Teachers at Long Beach City College say they will stay home Friday to demonstrate their distress over salary negotiations, despite claims by school administrators that they have stretched the college's budget to its limit.

Mary Weir, president of the faculty bargaining unit, predicted that "well over 75%" of the college's 295 faculty members will take the day off either as a discretionary day or a personal business day. Either is allowed under the faculty contract, which expired Dec. 31.

Faculty members and non-teaching employees have reached an impasse in negotiations. A state mediator is expected to arrive next week.

About 220 employees converged on a board of trustees meeting this week. "I'm not going to strike," said Donald Howey, an electronics instructor and one of nine employees who spoke in protest of the board's offer. "But there's a lot of people here who will."

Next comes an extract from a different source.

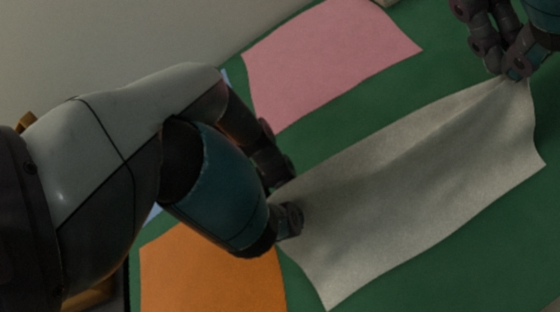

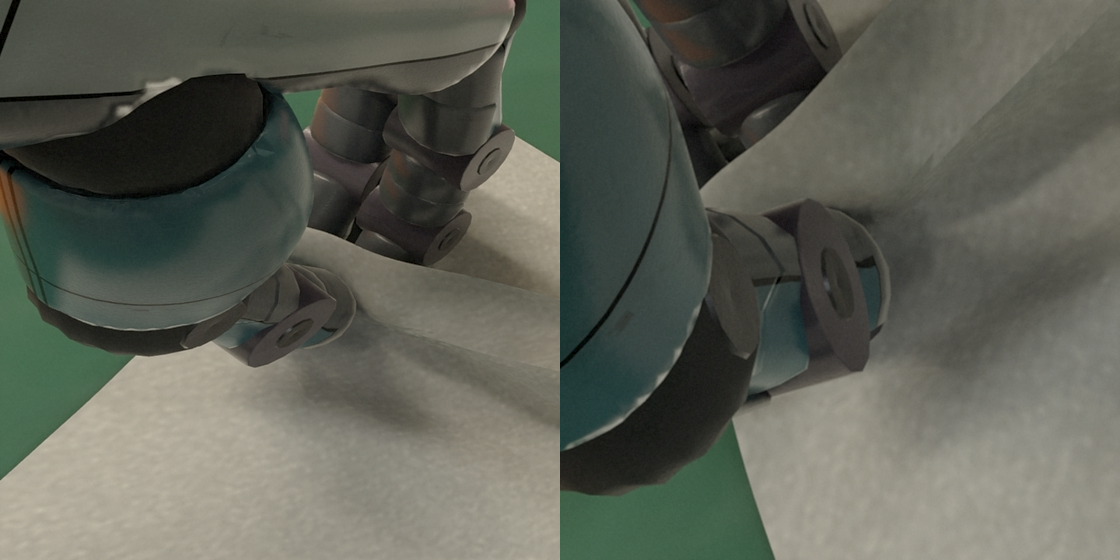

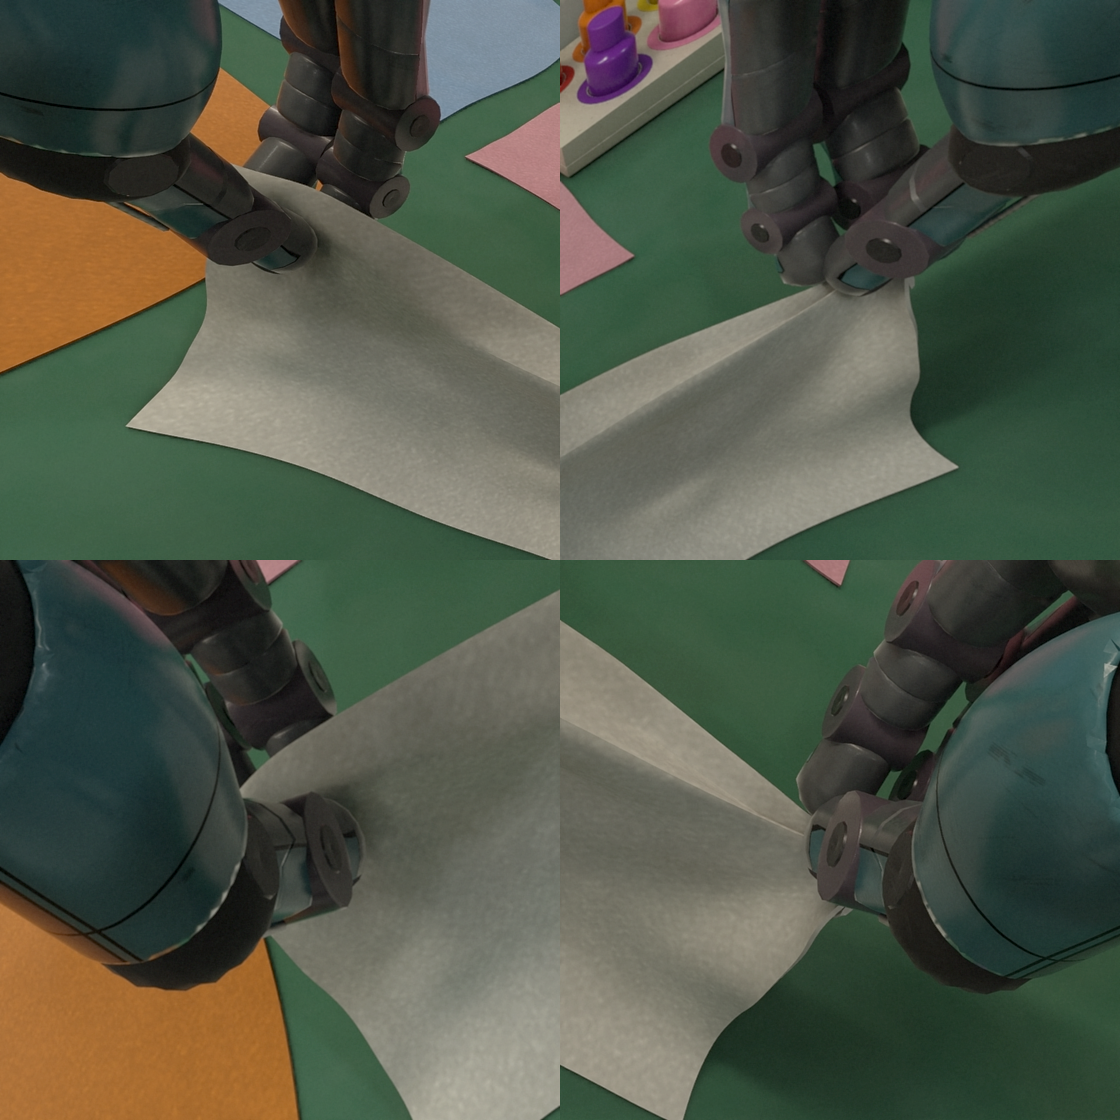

During a budget presentation preceding the employee protest, administrators said that they will have even less money than expected this year because of lower-than-expected student enrollment, a late start in the state lottery, which is to supply funds for education, and employee demands for salary increases.

Management has offered the faculty a 2.5% increase retroactive to August, or a 5% increase retroactive to January. Non-teaching employees have been offered a 2.5% increase retroactive to July, or a 5% increase retroactive to January. The faculty is asking for a 10% increase, and other benefits. Non-teaching employees are asking for a 7% increase retroactive to January and two additional holidays.

Board President Trudy Polsky told faculty members that "the board agrees you need more money, but the board is not the source of the money."